= Faint hope clause =

Canadian parole provision

The "faint hope clause" is the popular name for s.745.6 of the Canadian Criminal Code, a statutory provision that allows prisoners who have been sentenced to life imprisonment with a parole eligibility period of greater than 15 years to apply for early parole once they have served 15 years. Offenders who committed their offence after December 2, 2011 are no longer eligible to apply for the faint hope clause. However, those convicted of offences that occurred prior to that date may still be eligible.

==Process==
The prisoner must apply to the Chief Justice of the province where he or she was convicted, and the Chief Justice (or another designated judge) then reviews the application to determine whether there is a reasonable chance the prisoner could be successful in his or her application before a jury; if the applicant is likely to succeed, the court will empanel a jury to hear the application.

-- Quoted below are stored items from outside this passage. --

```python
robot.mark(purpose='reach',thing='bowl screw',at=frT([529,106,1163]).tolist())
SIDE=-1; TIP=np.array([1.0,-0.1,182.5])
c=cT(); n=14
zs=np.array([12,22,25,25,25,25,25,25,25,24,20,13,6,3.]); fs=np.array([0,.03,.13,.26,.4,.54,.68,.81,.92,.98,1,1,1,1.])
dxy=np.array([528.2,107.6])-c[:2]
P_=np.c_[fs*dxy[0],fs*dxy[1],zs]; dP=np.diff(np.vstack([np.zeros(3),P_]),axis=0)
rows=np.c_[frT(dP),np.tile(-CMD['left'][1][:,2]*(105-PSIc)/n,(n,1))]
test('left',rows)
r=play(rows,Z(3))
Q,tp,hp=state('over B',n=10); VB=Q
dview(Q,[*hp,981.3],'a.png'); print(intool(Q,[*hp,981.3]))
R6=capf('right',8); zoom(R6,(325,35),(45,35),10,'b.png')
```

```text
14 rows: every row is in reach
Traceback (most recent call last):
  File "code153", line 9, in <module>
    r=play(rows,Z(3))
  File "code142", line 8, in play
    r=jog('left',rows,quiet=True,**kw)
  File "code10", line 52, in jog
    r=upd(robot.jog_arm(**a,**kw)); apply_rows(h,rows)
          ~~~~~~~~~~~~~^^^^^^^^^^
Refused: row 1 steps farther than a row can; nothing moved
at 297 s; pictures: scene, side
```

The jury may hear evidence relating to the character of the prisoner, the prisoner's conduct while in prison, the nature of the offence, the effect of the crime on the family of the victim, and other information the presiding judge deems relevant.

The jury then decides whether the parole eligibility period should be reduced, and the decision to reduce the parole eligibility period must be unanimous. If the parole eligibility period is reduced, this "permits the prisoner to apply for" early parole, and the ultimate decision of whether to grant parole to the prisoner lies with the Parole Board of Canada.

==History==
The section was added in 1976 after Canada abolished the death penalty and replaced it with a mandatory sentence of life imprisonment for first and second degree murder. The clause was added in order to encourage convicted murderers in Canada to rehabilitate themselves, and to reflect the fact that other countries allowed convicted murderers to be paroled after an average of 15 years incarceration. Part of the reason for the clause was to reduce the risk of violence towards prison guards from prisoners serving life sentences and nothing to lose from committing further crimes inside prison.

Judicial Reviews began in 1987. As of October 10, 2010, 1,508 offenders were eligible to apply for a judicial review. Of those eligible, there have been 181 court decisions, and 146 of these have resulted in an offender becoming eligible for earlier parole. Of these, 135 offenders have been granted parole.

The Government of Canada under Prime Minister Stephen Harper, elected in January 2006, pledged during the election campaign to repeal the clause for all offenders.

In August 2006, the Canadian Minister of Justice, Vic Toews, re-affirmed this commitment, stating that he would introduce legislation in the fall of 2006 to repeal the Faint Hope Clause. In June 2009, the Conservative Government introduced Bill C-36 to abolish the faint hope clause.

In November 2009, the bill passed the House of Commons and was referred to the Senate. The Justice Minister, Rob Nicholson, stated that "[b]y ending faint hope reviews, we are saying no to early parole for murderers." However, the bill died on the order paper in the Senate on December 30, 2009, when Governor General Michaëlle Jean prorogued parliament on the advice of Prime Minister Stephen Harper.

The same Bill was again reintroduced by the government in the Senate (Bill S-6) during following session of parliament in spring, 2010. After some delay that bill was passed by Parliament and given Royal Assent in March 2011. It came into force in December of that year. The faint hope clause is no longer available for any offences committed after December 2, 2011.

Persons convicted of multiple murders that occurred after January 9, 1997 are ineligible to apply for a reduction in their parole eligibility period. This repeal occurred after convicted serial killer and rapist Clifford Olson unsuccessfully applied for release under the faint hope clause.